Assessment strategy and rationale
The assessment strategy for this unit is based on the need to determine authentic student achievement of the learning outcomes. Assessment methods incorporate problem-based tasks, case studies and practical/hands-on tasks that are relevant to the real-world needs. The first assessment provides students with an opportunity to perform data cleaning/transformation, exploratory data analysis and cluster analysis on a dataset and produce descriptive models using a data mining tool (e.g. RapidMiner). In assessment task 2, students will apply predictive data mining techniques to build and evaluate predictive models. In assessment task 3, students will apply predictive data mining techniques to build and evaluate predictive models.
Overview of assessments
Brief Description of Kind and Purpose of Assessment Tasks | Weighting | Learning Outcomes | Graduate Attributes |
---|---|---|---|
Assessment Task 1: Practical exercises This assessment consists of hands-on data mining exercises, including data pre-processing, exploratory data analysis and visualisation, model building and model evaluation using a data mining tool (RapidMiner). The feedback from this assessment will help to develop students’ practical skills in data mining and apply them in the next assessments. Submission Type: Individual Assessment Method: Practical task Artefact: Written report + Program files | 30% | LO1, LO3, LO4 | GA5, GA8, GA10 |
Assessment Task 2: Data Mining Case Study The primary purpose of this assessment is to provide students with an opportunity to critically reflect on advantages and disadvantages of particular data mining solutions to solve real life problems with considerations of data privacy and professional ethics. Submission Type: Individual Assessment Method: Case study Artefact: Written report | 25% | LO1, LO2 | GA3, GA5, GA8 |
Assessment Task 3: Predictive Data Mining Project The primary purpose of this assessment is to provide students with an opportunity to develop data mining skills for finding human-interpretable patterns that describe the data analysis skills. In this assignment, student will perform data cleaning/transformation, exploratory data analysis and cluster analysis on a dataset, build and evaluate predictive models, detect anomaly and find association between variables in the given datasets using a data mining tool (e.g. RapidMiner). In this task students will also apply the ethical principles of data mining in the context of the case study. To ensure academic integrity student are required to present their work in class or record and submit a video presentation. Submission Type: Individual Assessment Method: Practical task Artefact: Written report + Program files + Presentation | 45% | LO1, LO3, LO4 | GA5, GA8, GA10 |
Representative texts and references
North, M. (2020) Data Mining for the Masses: With Implementations in RapidMiner and R, fourth Edition, MyEducator.

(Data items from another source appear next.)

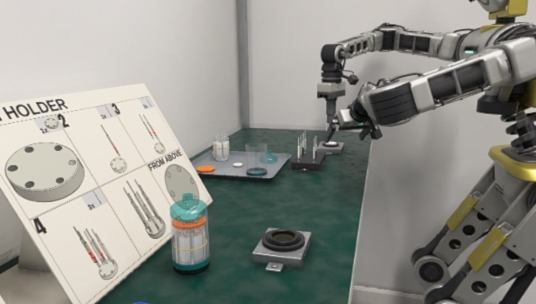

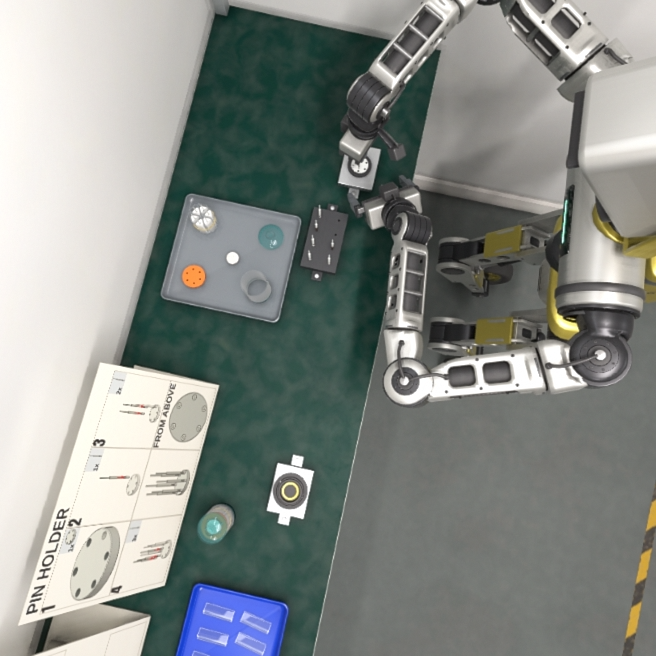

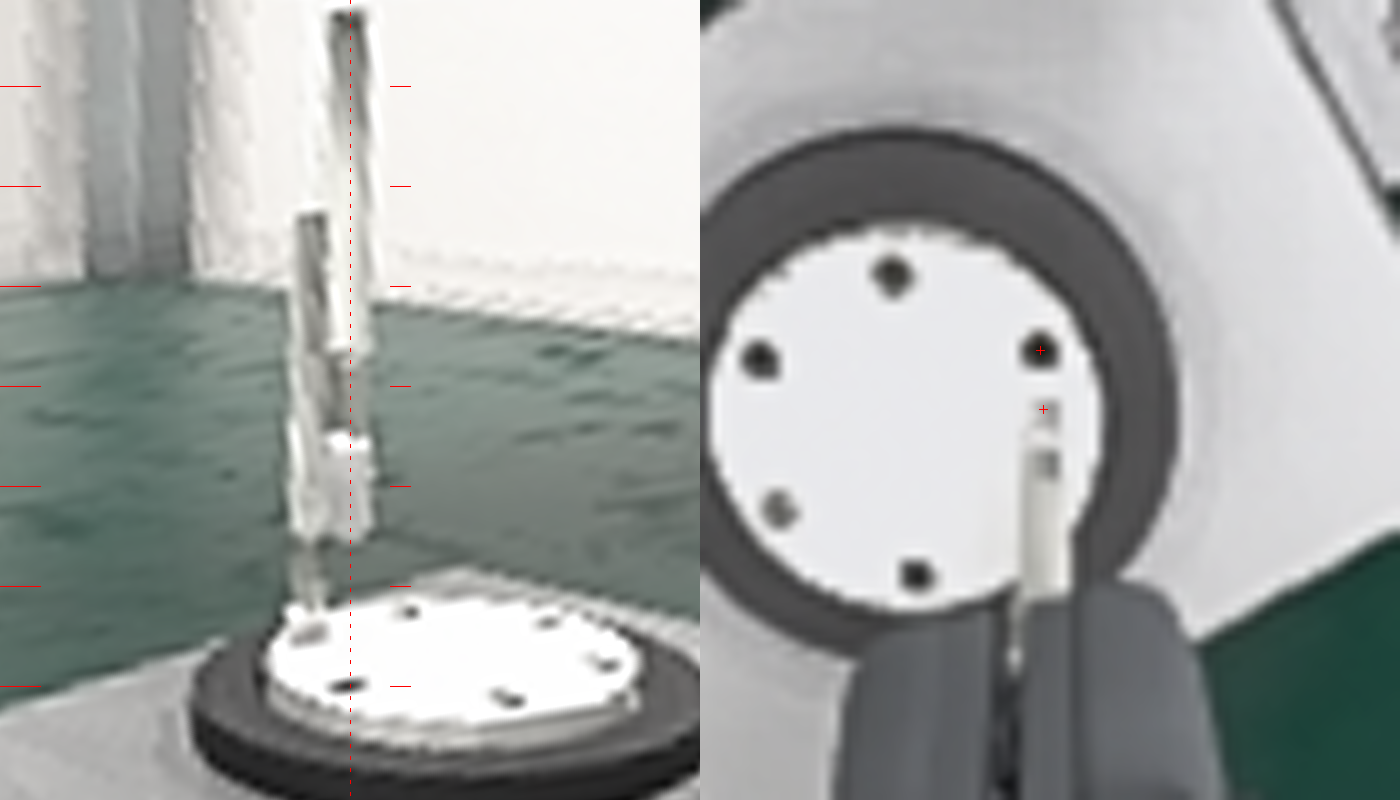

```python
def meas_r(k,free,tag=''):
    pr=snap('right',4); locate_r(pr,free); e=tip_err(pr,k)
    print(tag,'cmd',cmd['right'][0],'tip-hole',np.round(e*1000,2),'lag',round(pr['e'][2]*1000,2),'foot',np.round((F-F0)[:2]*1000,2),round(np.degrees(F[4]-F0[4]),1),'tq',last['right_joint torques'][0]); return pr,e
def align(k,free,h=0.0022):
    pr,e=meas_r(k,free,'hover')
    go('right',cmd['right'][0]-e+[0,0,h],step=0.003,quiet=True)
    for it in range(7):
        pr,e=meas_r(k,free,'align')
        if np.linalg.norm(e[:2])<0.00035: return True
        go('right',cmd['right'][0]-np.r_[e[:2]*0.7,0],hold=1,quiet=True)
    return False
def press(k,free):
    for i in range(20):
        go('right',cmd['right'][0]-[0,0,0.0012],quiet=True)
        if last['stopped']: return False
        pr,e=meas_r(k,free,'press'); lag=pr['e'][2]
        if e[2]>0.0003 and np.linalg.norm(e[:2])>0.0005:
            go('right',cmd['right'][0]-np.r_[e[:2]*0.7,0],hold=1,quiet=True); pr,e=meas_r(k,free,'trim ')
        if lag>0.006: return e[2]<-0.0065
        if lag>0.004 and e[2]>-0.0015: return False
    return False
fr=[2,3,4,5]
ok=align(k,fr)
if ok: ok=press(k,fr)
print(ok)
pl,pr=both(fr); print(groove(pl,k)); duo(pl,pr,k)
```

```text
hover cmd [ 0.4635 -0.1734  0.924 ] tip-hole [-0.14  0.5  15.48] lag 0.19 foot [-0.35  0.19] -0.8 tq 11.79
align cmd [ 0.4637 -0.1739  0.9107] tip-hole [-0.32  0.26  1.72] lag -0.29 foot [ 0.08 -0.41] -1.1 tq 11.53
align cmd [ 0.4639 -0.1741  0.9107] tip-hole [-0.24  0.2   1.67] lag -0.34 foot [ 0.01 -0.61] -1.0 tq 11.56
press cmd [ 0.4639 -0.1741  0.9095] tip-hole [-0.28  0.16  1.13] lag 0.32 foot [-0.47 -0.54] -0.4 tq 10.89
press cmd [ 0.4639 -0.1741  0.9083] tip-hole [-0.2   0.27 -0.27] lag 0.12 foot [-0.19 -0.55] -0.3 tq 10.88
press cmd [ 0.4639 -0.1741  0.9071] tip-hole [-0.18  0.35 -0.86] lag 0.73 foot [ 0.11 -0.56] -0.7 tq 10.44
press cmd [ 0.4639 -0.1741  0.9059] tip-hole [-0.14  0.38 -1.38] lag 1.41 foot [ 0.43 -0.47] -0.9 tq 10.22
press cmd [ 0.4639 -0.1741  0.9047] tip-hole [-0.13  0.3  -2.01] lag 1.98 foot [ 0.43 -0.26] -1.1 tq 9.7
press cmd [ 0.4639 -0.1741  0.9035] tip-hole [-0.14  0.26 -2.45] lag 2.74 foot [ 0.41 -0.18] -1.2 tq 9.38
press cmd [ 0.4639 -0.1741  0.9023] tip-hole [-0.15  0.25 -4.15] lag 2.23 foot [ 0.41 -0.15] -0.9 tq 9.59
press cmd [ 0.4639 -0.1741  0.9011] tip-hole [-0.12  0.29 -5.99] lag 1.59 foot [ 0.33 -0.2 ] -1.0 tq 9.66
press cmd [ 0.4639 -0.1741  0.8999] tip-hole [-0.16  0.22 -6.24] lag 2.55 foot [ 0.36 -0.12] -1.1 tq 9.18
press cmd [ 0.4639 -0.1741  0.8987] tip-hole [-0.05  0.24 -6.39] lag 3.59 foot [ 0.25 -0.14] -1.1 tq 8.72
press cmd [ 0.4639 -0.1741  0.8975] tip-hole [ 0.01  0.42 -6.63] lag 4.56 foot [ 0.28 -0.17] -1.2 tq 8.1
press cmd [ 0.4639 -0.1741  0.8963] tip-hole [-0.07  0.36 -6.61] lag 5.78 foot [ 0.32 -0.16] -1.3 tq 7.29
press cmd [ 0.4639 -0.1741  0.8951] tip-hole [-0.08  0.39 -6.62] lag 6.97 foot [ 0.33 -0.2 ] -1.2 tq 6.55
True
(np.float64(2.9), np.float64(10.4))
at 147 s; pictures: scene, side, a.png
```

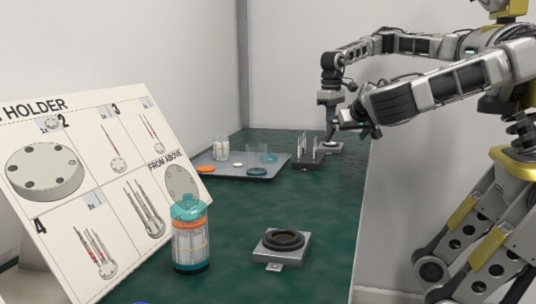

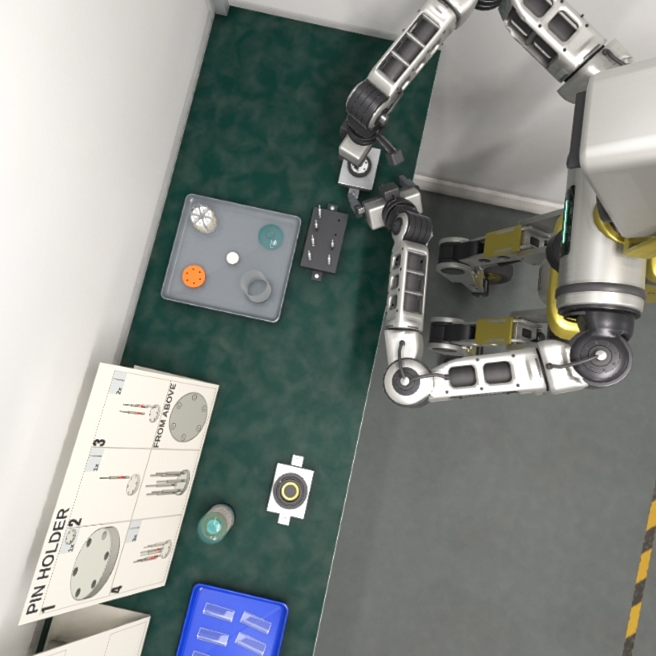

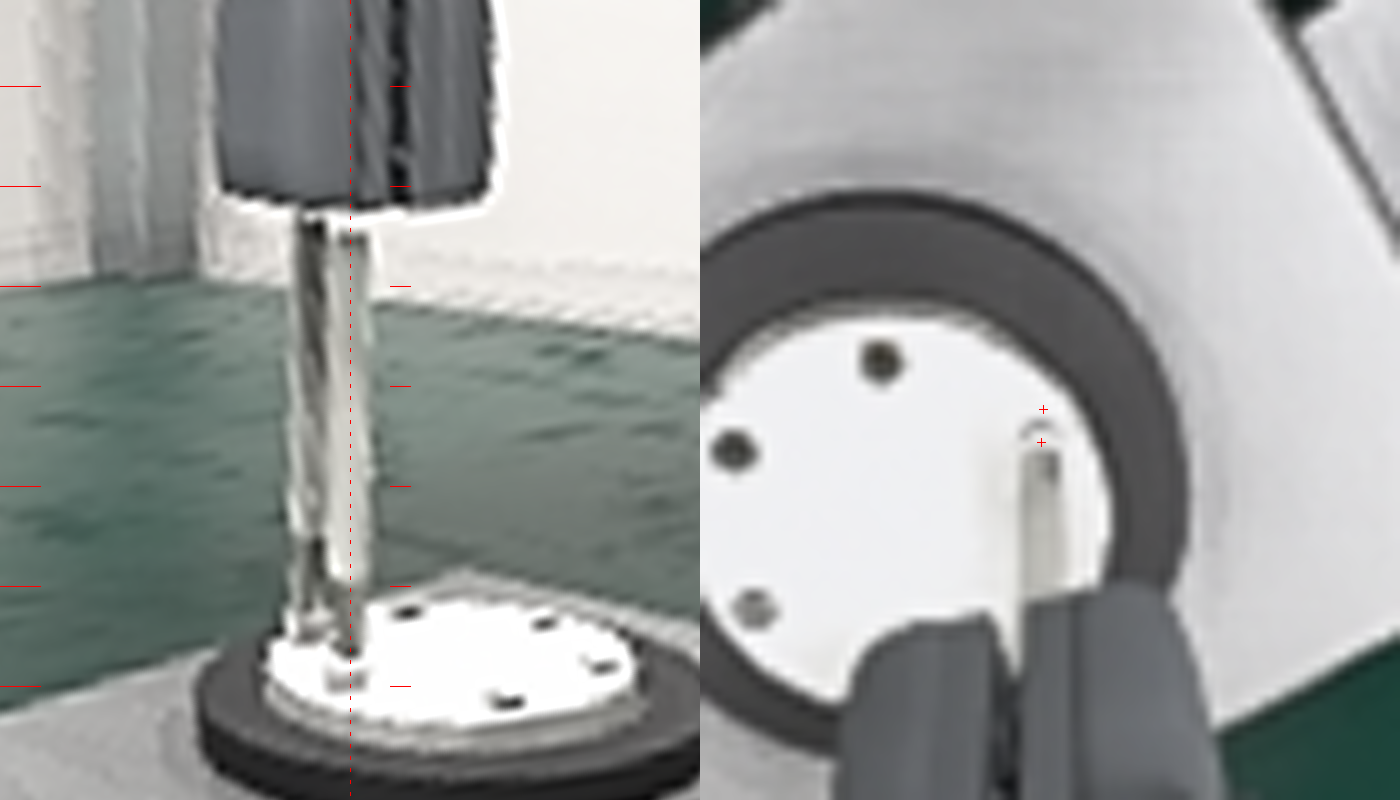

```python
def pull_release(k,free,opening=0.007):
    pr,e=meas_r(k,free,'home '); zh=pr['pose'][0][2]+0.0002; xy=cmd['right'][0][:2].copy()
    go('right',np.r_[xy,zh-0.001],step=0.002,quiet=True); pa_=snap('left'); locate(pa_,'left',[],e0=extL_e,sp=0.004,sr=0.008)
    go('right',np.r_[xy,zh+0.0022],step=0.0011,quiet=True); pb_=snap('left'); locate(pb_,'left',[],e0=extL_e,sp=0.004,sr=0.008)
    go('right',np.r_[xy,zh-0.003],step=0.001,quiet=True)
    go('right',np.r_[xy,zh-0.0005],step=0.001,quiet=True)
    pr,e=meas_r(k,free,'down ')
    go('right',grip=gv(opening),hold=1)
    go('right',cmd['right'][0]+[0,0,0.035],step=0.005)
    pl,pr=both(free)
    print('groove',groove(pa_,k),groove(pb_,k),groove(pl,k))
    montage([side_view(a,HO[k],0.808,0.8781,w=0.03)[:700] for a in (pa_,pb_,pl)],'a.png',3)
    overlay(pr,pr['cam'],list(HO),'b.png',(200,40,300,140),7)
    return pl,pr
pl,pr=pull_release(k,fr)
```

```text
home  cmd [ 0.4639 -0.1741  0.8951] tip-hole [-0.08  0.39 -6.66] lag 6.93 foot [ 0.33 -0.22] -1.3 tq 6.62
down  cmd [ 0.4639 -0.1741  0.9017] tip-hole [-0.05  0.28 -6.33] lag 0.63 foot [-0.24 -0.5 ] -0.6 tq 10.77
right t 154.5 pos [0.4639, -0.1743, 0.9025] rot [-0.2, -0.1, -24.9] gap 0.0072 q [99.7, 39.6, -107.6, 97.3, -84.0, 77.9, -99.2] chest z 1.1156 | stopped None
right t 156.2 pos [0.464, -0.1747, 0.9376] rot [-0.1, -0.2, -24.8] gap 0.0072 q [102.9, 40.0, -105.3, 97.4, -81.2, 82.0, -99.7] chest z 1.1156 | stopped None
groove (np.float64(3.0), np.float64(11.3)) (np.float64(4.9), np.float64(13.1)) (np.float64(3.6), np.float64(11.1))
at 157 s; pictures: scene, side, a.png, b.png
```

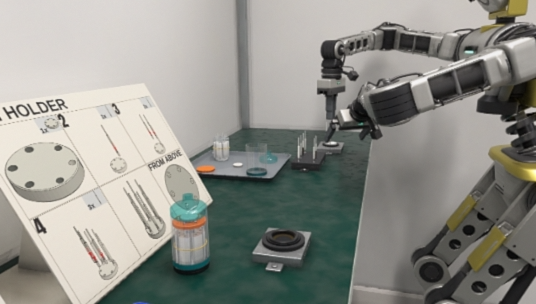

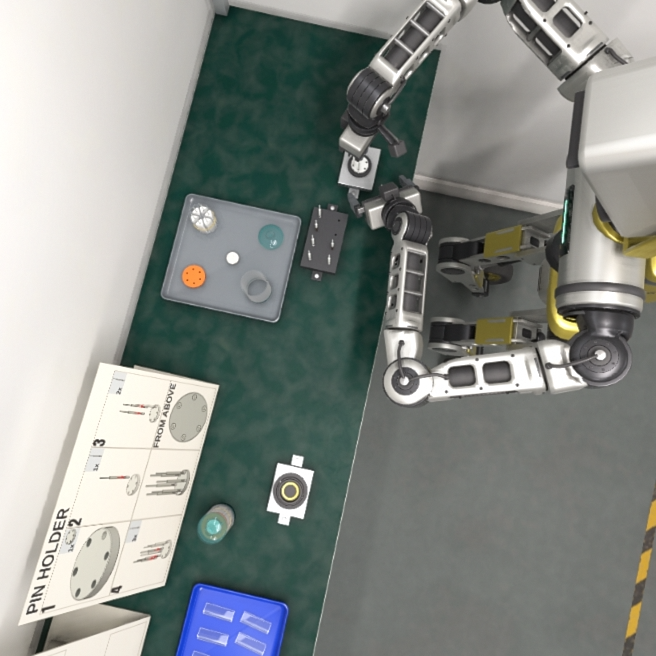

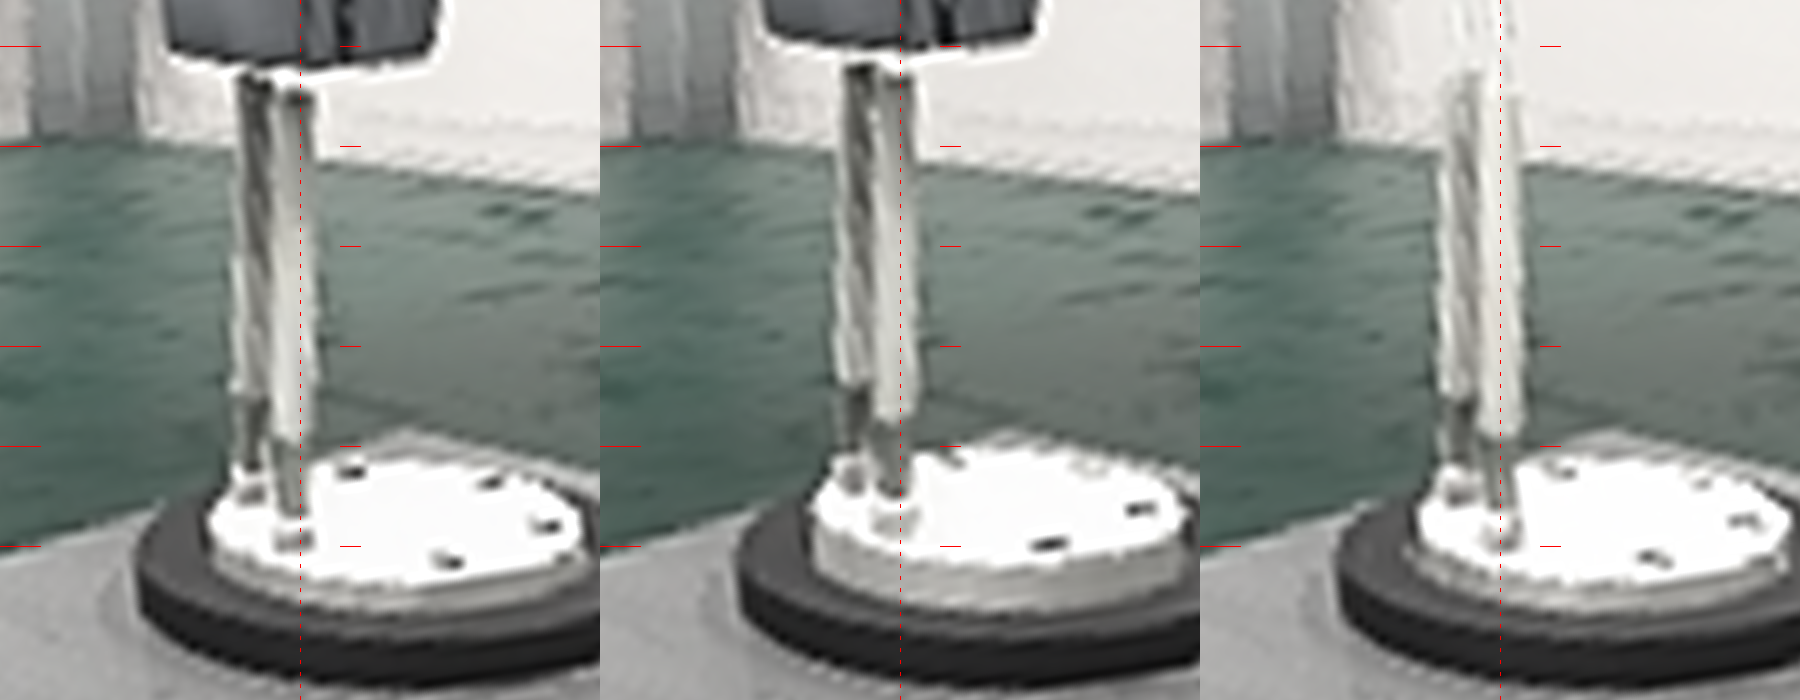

Olson, D. L. & Wu, D. (2020) Predictive Data Mining Models. 2nd ed. 2020. [Online]. Singapore: Springer Singapore.
Olson, D. L. & Lauhoff, G. (2019) Descriptive Data Mining. 2nd ed. 2019. [Online]. Singapore: Springer Singapore.
Kotu,V., Deshpande, B. (2019) Data Science: Concepts and Practice with RapidMiner, Morgan Kaufmann Publishers.
Jamsa, K. (2021) Introduction to Data Mining and Analytics, Jones & Bartlett Learning LCC.